Moving data between source and destination tables using the OUTPUT clause in SQL Server 2005+

Posted by Dan on Aug 19, 2011 @ 8:00 AM

One of the features introduced in Microsoft SQL 2005 that I think really goes largely unused in the "OUTPUT" clause. It certainly was a feature that went unnoticed by me for a long time and even once I became aware of the feature, didn't really put it to much use. However, lately I've been refactored a ton of old SQL into objects and with this refactoring I've been making high use of the OUTPUT clause in order to help create audit trails. It's been a great way to know which rows were affected in your CRUD operations.

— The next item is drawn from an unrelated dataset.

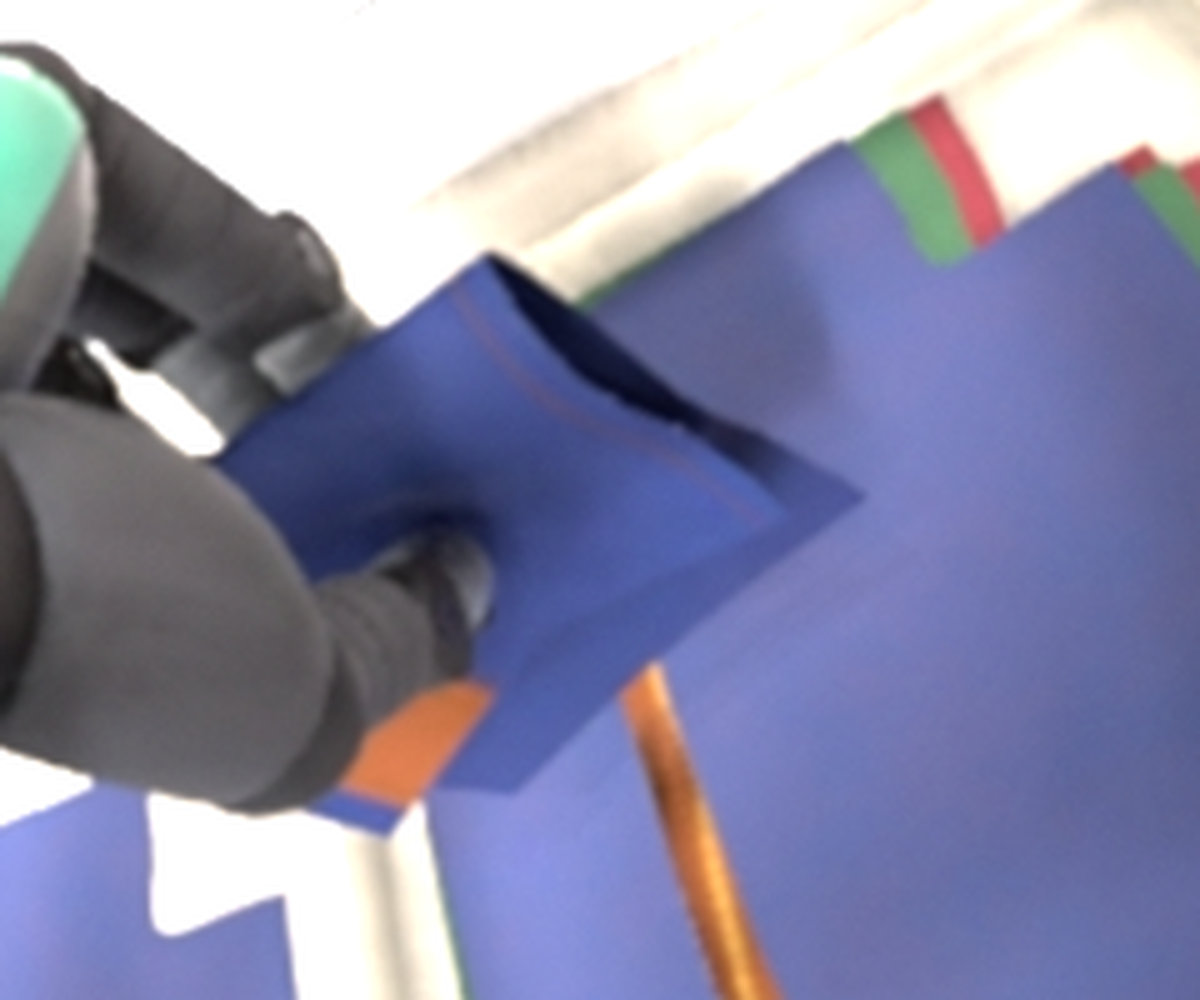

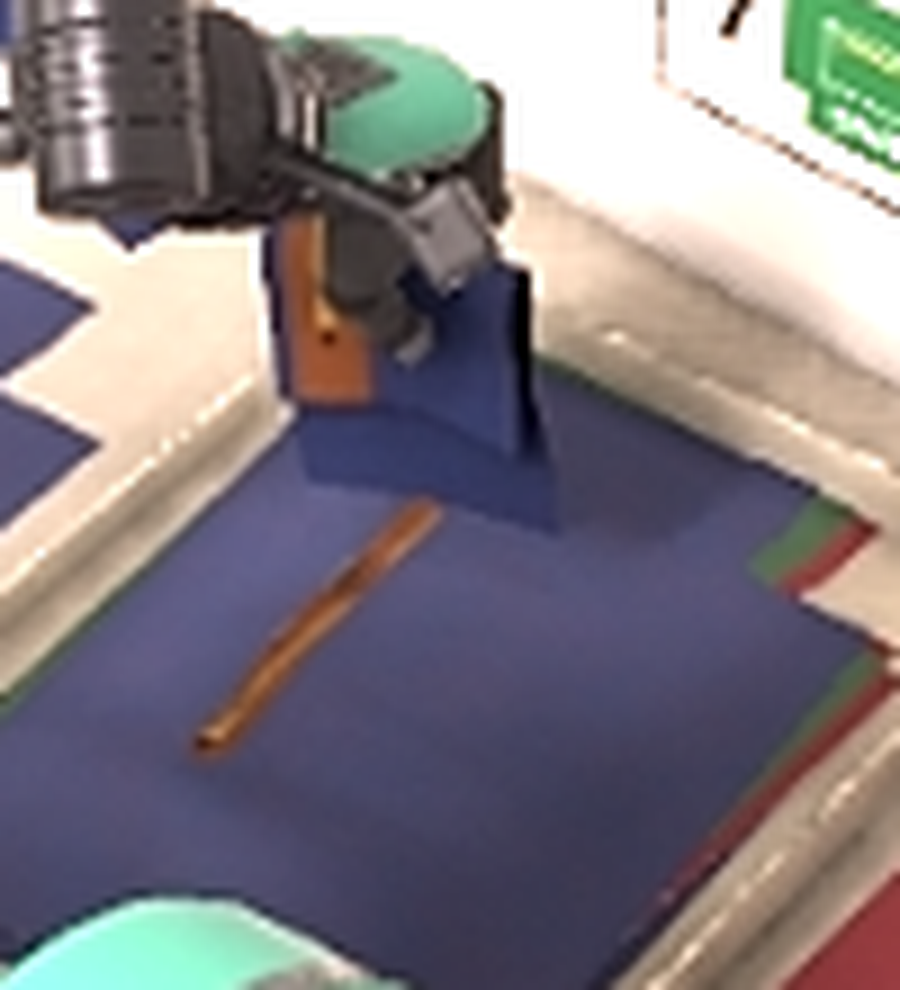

There's really a ton of useful things you can do with the OUTPUT clause, but one thing it allows you to do is to migrate data from one table to another in a single atomic operation.

Let's look at the syntax:

-- the table to move data from
delete
    dbo.SourceTable

-- get the data removed from the "source" table
output
    deleted.column1, deleted.column2, deleted.column3

-- insert the deleted row into the "destination" table
into dbo.DestinationTable

-- your where clause for the "delete" operation
where
    Column1 > 2000
and
    Column2 = 1234

Here's a fully working example that you can run in SSMS:

-- declare temp tables
declare @original table (id int identity(1,1), name varchar(20), company varchar(20), dob datetime)
declare @new table (id int, name varchar(20), company varchar(20), dob datetime)

-- insert some fake data into our "original" table
insert into @original (name, company, dob) values ('Bill Gates', 'Microsoft', '1955-10-28')
insert into @original (name, company, dob) values ('Paul Allen', 'Microsoft', '1953-01-21')
insert into @original (name, company, dob) values ('Steve Jobs', 'Apple', '1955-02-24')
insert into @original (name, company, dob) values ('Steve Wozniak', 'Apple', '1950-08-11')

-- show the results
select 'original' as tableName, * from @original
select 'new' as tableName, * from @new

/*
  here is the core SQL used to do the move
*/
delete
  @original

-- get the data removed from the @original table
output
  deleted.id, deleted.name, deleted.company, deleted.dob
-- insert the deleted row into the @new table
into @new

-- your where clause for the "delete" operation
where
  company = 'Microsoft'


-- show the new results 
select 'original' as tableName, * from @original
select 'new' as tableName, * from @new

If you run this example in SSMS, you'll see the two "Microsoft" records move from the @original table into the @new table.

NOTE:
The @original and @new tables are simple table variables (which are like temp tables.)

There really is a ton of useful things you can do with the OUTPUT clause, so I highly recommend playing around with the OUTPUT clause if you're using SQL Server 2005 or later!